To update: As previously mentioned, on June 17, 2020, New York State enacted Section 9-x Banking Act to indulge mortgage lenders who have faced financial difficulties as a result of the COVID-19 pandemic. Recently, the Supreme Court for Dutchess County made some clarifications regarding the scope of Banking Act 9-x, stating that the relief provided by law is not available to mortgage lenders who were in foreclosure at the time the law went into effect. Wells Fargo Bank, NA v Kelsey, 2021 NY Other LEXIS 1114, 2120 NY Slip Op 30806 (Sup. Ct. Dutchess Co., March 16, 2021).

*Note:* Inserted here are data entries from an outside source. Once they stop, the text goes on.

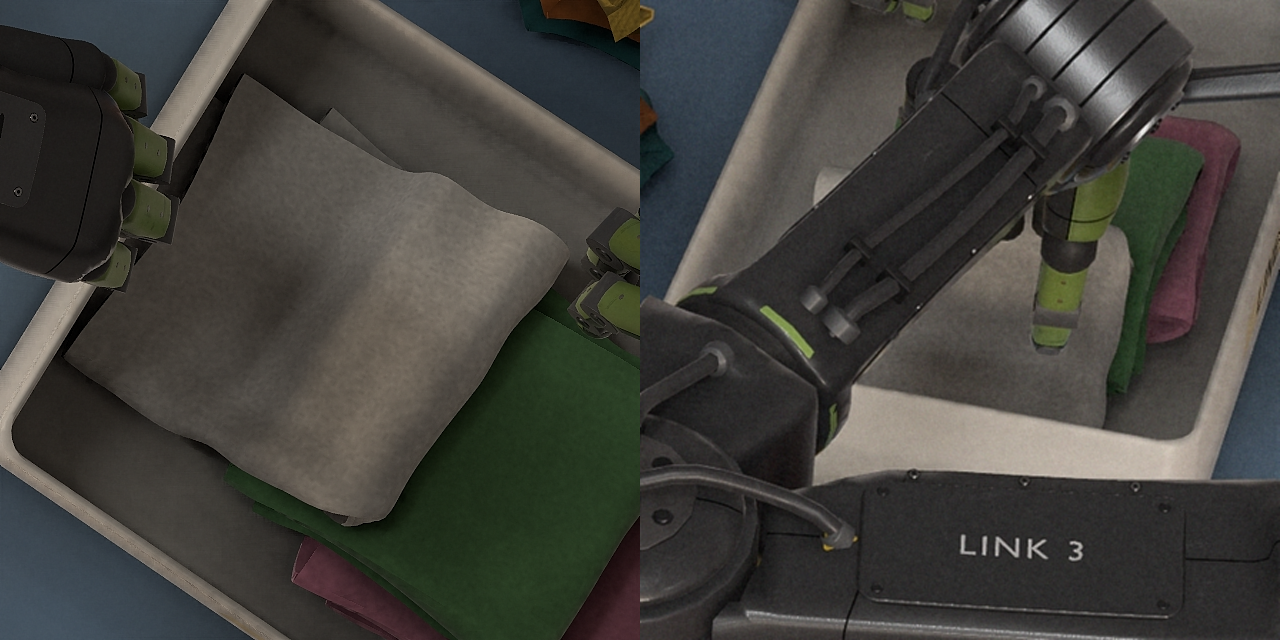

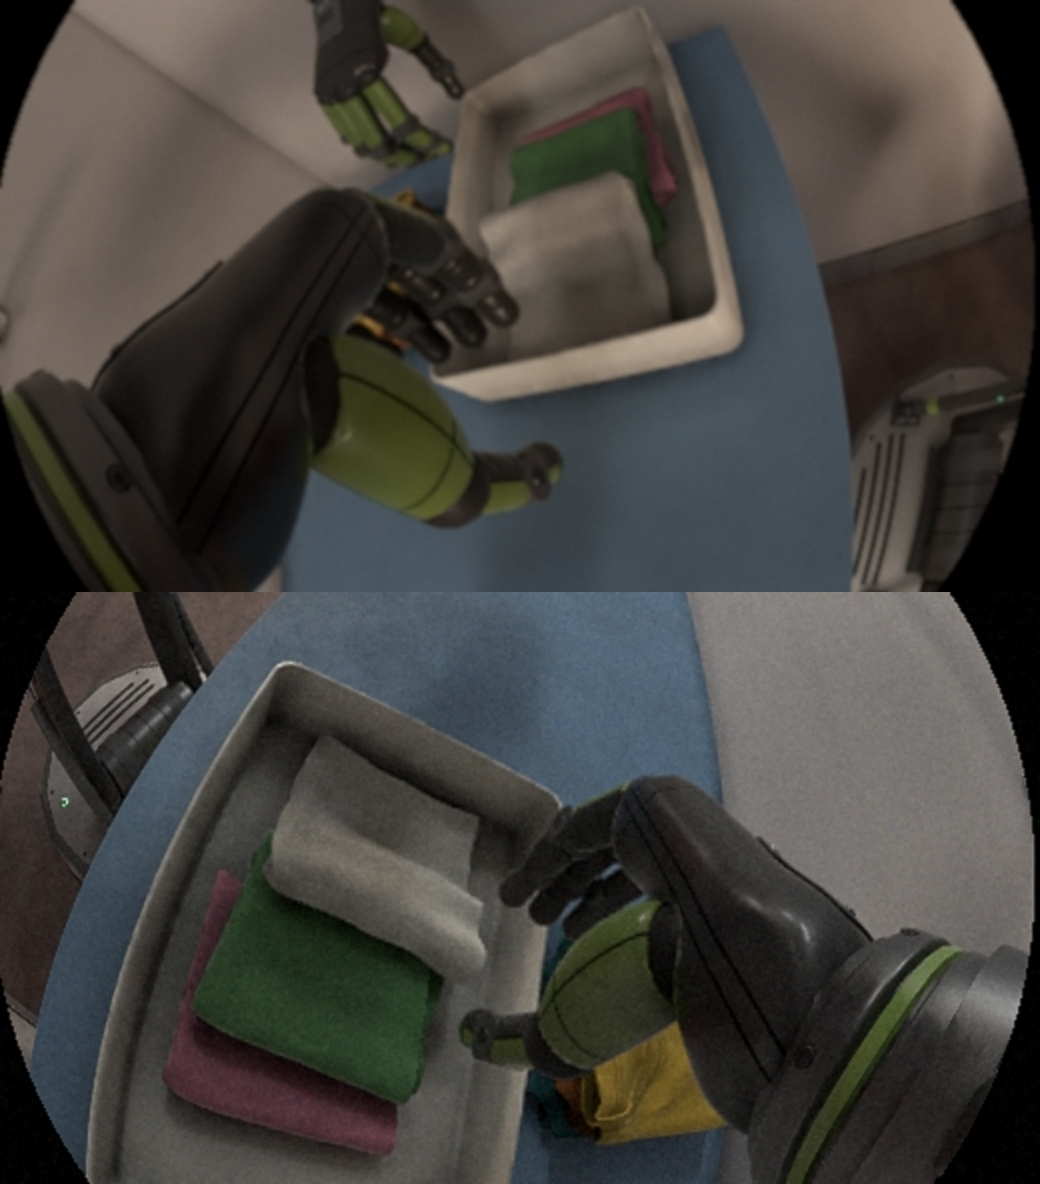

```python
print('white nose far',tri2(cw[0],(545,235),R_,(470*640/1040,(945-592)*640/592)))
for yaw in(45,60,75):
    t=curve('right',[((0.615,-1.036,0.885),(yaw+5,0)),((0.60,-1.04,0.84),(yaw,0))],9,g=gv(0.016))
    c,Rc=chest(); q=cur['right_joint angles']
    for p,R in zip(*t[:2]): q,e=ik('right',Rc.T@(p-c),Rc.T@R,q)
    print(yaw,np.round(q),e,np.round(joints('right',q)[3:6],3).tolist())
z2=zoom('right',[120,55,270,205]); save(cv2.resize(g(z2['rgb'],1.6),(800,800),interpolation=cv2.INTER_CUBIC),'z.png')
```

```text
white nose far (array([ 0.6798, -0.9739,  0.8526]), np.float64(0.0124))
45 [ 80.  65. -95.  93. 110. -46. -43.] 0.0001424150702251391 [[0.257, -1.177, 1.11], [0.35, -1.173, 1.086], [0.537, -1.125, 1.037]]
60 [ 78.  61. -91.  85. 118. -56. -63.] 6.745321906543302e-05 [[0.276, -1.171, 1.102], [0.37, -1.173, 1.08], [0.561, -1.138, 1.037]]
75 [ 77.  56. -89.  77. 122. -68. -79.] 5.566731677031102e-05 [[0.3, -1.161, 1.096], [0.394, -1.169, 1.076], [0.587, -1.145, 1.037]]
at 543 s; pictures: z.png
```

Indeed, the Court found that the law is designed to regulate mortgages affected by the pandemic and not be available to borrowers who have defaulted before March 7, 2020.
The newly enacted Banking Act 9-x, signed by New York Governor Andrew Cuomo on June 17, 2020, gives certain financial institutions a policy to combat mortgage waivers and repay deferred amounts granted during the global COVID-19 pandemic .
The law applies to:
- New York State Regulated Institutions (“Banks”), which means “any New York Regulated Banking Organization”. . . and any New York regulated mortgage services company subject to the department’s supervision [of financial services]” and
- “Qualified Mortgage Lender”, defined as “an individual with a primary residence in New York who is on a home loan (as defined in RPAPL 1304 (a)); and who is showing financial hardship as a result of COVID-19. “
Under Banking Act 9-X, forbearance for mortgage payments due on a home loan is 180 days (plus an additional 180 days if necessary) to “such a qualified mortgage lender who is in arrears or for a trial period or Who applied for damage mitigation? “In order to receive an extension, the mortgage lender must demonstrate persistent financial hardship.
Forbearance is granted on request for a maximum of 180 days; This grace period can be postponed to March 7, 2020. An additional 180 days may be available if financial difficulties persist due to COVID-19. Forbearance requests should be available from financial institutions.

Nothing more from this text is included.